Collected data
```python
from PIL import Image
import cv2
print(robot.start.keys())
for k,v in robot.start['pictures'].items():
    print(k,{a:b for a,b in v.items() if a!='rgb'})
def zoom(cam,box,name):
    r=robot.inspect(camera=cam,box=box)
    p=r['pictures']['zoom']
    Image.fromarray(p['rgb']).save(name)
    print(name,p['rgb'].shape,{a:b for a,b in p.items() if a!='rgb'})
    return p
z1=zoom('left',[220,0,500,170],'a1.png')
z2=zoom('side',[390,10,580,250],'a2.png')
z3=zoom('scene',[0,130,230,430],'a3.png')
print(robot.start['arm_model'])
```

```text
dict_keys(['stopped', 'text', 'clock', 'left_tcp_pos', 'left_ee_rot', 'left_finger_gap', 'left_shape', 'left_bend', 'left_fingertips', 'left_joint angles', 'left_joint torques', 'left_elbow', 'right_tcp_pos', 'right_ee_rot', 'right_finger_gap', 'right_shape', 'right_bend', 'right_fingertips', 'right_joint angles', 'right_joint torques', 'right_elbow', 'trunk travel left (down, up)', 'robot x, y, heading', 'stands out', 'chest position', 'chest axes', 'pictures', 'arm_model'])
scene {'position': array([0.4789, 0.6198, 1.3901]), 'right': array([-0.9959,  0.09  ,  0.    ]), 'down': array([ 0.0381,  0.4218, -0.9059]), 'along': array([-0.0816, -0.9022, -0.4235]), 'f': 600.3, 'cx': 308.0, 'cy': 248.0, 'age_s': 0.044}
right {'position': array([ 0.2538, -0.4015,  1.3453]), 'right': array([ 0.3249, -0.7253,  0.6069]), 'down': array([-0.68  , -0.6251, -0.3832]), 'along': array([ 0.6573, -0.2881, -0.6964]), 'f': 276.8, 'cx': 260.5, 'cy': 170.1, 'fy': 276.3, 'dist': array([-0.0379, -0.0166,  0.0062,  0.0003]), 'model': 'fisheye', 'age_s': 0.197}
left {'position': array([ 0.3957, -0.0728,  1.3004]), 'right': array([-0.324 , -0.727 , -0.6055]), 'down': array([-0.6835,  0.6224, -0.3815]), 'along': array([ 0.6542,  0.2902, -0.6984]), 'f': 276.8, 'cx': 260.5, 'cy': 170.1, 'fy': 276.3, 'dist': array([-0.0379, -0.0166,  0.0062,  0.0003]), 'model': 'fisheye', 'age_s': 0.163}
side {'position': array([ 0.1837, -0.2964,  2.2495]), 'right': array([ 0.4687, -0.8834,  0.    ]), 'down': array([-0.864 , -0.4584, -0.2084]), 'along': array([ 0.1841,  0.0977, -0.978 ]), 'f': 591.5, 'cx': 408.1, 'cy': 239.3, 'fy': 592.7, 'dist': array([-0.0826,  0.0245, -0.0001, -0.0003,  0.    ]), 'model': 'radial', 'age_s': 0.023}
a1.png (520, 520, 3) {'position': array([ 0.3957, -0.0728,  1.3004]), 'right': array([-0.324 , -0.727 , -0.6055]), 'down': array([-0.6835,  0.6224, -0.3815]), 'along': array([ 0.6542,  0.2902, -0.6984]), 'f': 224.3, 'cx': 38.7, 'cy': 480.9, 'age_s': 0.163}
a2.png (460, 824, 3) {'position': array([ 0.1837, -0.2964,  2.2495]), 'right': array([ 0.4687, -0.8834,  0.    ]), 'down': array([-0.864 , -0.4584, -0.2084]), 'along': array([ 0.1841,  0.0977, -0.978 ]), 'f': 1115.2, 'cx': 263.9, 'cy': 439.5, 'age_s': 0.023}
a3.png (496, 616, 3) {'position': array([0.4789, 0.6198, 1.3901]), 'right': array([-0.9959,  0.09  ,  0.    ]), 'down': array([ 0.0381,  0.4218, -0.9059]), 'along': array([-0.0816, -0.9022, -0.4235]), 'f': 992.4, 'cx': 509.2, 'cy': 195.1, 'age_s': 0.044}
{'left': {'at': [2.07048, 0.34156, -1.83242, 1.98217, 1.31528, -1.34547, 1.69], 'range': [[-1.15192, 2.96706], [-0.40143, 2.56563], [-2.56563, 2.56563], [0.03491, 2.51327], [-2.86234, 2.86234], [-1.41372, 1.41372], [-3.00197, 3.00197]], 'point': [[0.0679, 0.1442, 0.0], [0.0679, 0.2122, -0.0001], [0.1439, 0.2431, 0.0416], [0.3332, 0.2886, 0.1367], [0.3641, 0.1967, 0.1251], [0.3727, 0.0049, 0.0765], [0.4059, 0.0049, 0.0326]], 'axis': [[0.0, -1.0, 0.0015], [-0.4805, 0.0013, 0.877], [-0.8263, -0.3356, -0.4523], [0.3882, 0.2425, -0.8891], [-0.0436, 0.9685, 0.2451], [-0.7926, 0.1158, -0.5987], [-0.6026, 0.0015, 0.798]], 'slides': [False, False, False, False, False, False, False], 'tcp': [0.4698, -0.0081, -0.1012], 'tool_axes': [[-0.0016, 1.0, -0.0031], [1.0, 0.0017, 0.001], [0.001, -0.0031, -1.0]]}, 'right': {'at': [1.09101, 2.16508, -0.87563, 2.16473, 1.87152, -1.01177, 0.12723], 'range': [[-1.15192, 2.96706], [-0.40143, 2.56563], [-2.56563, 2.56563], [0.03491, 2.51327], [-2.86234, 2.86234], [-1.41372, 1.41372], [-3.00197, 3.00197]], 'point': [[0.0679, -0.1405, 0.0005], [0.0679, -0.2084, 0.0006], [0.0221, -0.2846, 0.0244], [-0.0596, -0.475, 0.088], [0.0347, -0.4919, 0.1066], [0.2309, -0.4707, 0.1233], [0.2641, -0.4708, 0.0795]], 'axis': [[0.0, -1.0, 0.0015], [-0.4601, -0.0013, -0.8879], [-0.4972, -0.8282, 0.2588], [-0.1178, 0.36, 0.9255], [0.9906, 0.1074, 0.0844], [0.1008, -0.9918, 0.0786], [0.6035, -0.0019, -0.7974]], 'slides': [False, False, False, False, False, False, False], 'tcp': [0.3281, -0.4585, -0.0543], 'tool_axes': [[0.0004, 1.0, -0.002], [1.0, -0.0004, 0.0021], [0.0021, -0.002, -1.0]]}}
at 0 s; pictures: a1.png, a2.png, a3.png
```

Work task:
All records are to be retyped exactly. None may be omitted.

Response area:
```python
from PIL import Image
import cv2
print(robot.start.keys())
for k,v in robot.start['pictures'].items():
    print(k,{a:b for a,b in v.items() if a!='rgb'})
def zoom(cam,box,name):
    r=robot.inspect(camera=cam,box=box)
    p=r['pictures']['zoom']
    Image.fromarray(p['rgb']).save(name)
    print(name,p['rgb'].shape,{a:b for a,b in p.items() if a!='rgb'})
    return p
z1=zoom('left',[220,0,500,170],'a1.png')
z2=zoom('side',[390,10,580,250],'a2.png')
z3=zoom('scene',[0,130,230,430],'a3.png')
print(robot.start['arm_model'])
```

```text
dict_keys(['stopped', 'text', 'clock', 'left_tcp_pos', 'left_ee_rot', 'left_finger_gap', 'left_shape', 'left_bend', 'left_fingertips', 'left_joint angles', 'left_joint torques', 'left_elbow', 'right_tcp_pos', 'right_ee_rot', 'right_finger_gap', 'right_shape', 'right_bend', 'right_fingertips', 'right_joint angles', 'right_joint torques', 'right_elbow', 'trunk travel left (down, up)', 'robot x, y, heading', 'stands out', 'chest position', 'chest axes', 'pictures', 'arm_model'])
scene {'position': array([0.4789, 0.6198, 1.3901]), 'right': array([-0.9959,  0.09  ,  0.    ]), 'down': array([ 0.0381,  0.4218, -0.9059]), 'along': array([-0.0816, -0.9022, -0.4235]), 'f': 600.3, 'cx': 308.0, 'cy': 248.0, 'age_s': 0.044}
right {'position': array([ 0.2538, -0.4015,  1.3453]), 'right': array([ 0.3249, -0.7253,  0.6069]), 'down': array([-0.68  , -0.6251, -0.3832]), 'along': array([ 0.6573, -0.2881, -0.6964]), 'f': 276.8, 'cx': 260.5, 'cy': 170.1, 'fy': 276.3, 'dist': array([-0.0379, -0.0166,  0.0062,  0.0003]), 'model': 'fisheye', 'age_s': 0.197}
left {'position': array([ 0.3957, -0.0728,  1.3004]), 'right': array([-0.324 , -0.727 , -0.6055]), 'down': array([-0.6835,  0.6224, -0.3815]), 'along': array([ 0.6542,  0.2902, -0.6984]), 'f': 276.8, 'cx': 260.5, 'cy': 170.1, 'fy': 276.3, 'dist': array([-0.0379, -0.0166,  0.0062,  0.0003]), 'model': 'fisheye', 'age_s': 0.163}
side {'position': array([ 0.1837, -0.2964,  2.2495]), 'right': array([ 0.4687, -0.8834,  0.    ]), 'down': array([-0.864 , -0.4584, -0.2084]), 'along': array([ 0.1841,  0.0977, -0.978 ]), 'f': 591.5, 'cx': 408.1, 'cy': 239.3, 'fy': 592.7, 'dist': array([-0.0826,  0.0245, -0.0001, -0.0003,  0.    ]), 'model': 'radial', 'age_s': 0.023}
a1.png (520, 520, 3) {'position': array([ 0.3957, -0.0728,  1.3004]), 'right': array([-0.324 , -0.727 , -0.6055]), 'down': array([-0.6835,  0.6224, -0.3815]), 'along': array([ 0.6542,  0.2902, -0.6984]), 'f': 224.3, 'cx': 38.7, 'cy': 480.9, 'age_s': 0.163}
a2.png (460, 824, 3) {'position': array([ 0.1837, -0.2964,  2.2495]), 'right': array([ 0.4687, -0.8834,  0.    ]), 'down': array([-0.864 , -0.4584, -0.2084]), 'along': array([ 0.1841,  0.0977, -0.978 ]), 'f': 1115.2, 'cx': 263.9, 'cy': 439.5, 'age_s': 0.023}
a3.png (496, 616, 3) {'position': array([0.4789, 0.6198, 1.3901]), 'right': array([-0.9959,  0.09  ,  0.    ]), 'down': array([ 0.0381,  0.4218, -0.9059]), 'along': array([-0.0816, -0.9022, -0.4235]), 'f': 992.4, 'cx': 509.2, 'cy': 195.1, 'age_s': 0.044}
{'left': {'at': [2.07048, 0.34156, -1.83242, 1.98217, 1.31528, -1.34547, 1.69], 'range': [[-1.15192, 2.96706], [-0.40143, 2.56563], [-2.56563, 2.56563], [0.03491, 2.51327], [-2.86234, 2.86234], [-1.41372, 1.41372], [-3.00197, 3.00197]], 'point': [[0.0679, 0.1442, 0.0], [0.0679, 0.2122, -0.0001], [0.1439, 0.2431, 0.0416], [0.3332, 0.2886, 0.1367], [0.3641, 0.1967, 0.1251], [0.3727, 0.0049, 0.0765], [0.4059, 0.0049, 0.0326]], 'axis': [[0.0, -1.0, 0.0015], [-0.4805, 0.0013, 0.877], [-0.8263, -0.3356, -0.4523], [0.3882, 0.2425, -0.8891], [-0.0436, 0.9685, 0.2451], [-0.7926, 0.1158, -0.5987], [-0.6026, 0.0015, 0.798]], 'slides': [False, False, False, False, False, False, False], 'tcp': [0.4698, -0.0081, -0.1012], 'tool_axes': [[-0.0016, 1.0, -0.0031], [1.0, 0.0017, 0.001], [0.001, -0.0031, -1.0]]}, 'right': {'at': [1.09101, 2.16508, -0.87563, 2.16473, 1.87152, -1.01177, 0.12723], 'range': [[-1.15192, 2.96706], [-0.40143, 2.56563], [-2.56563, 2.56563], [0.03491, 2.51327], [-2.86234, 2.86234], [-1.41372, 1.41372], [-3.00197, 3.00197]], 'point': [[0.0679, -0.1405, 0.0005], [0.0679, -0.2084, 0.0006], [0.0221, -0.2846, 0.0244], [-0.0596, -0.475, 0.088], [0.0347, -0.4919, 0.1066], [0.2309, -0.4707, 0.1233], [0.2641, -0.4708, 0.0795]], 'axis': [[0.0, -1.0, 0.0015], [-0.4601, -0.0013, -0.8879], [-0.4972, -0.8282, 0.2588], [-0.1178, 0.36, 0.9255], [0.9906, 0.1074, 0.0844], [0.1008, -0.9918, 0.0786], [0.6035, -0.0019, -0.7974]], 'slides': [False, False, False, False, False, False, False], 'tcp': [0.3281, -0.4585, -0.0543], 'tool_axes': [[0.0004, 1.0, -0.002], [1.0, -0.0004, 0.0021], [0.0021, -0.002, -1.0]]}}
at 0 s; pictures: a1.png, a2.png, a3.png
```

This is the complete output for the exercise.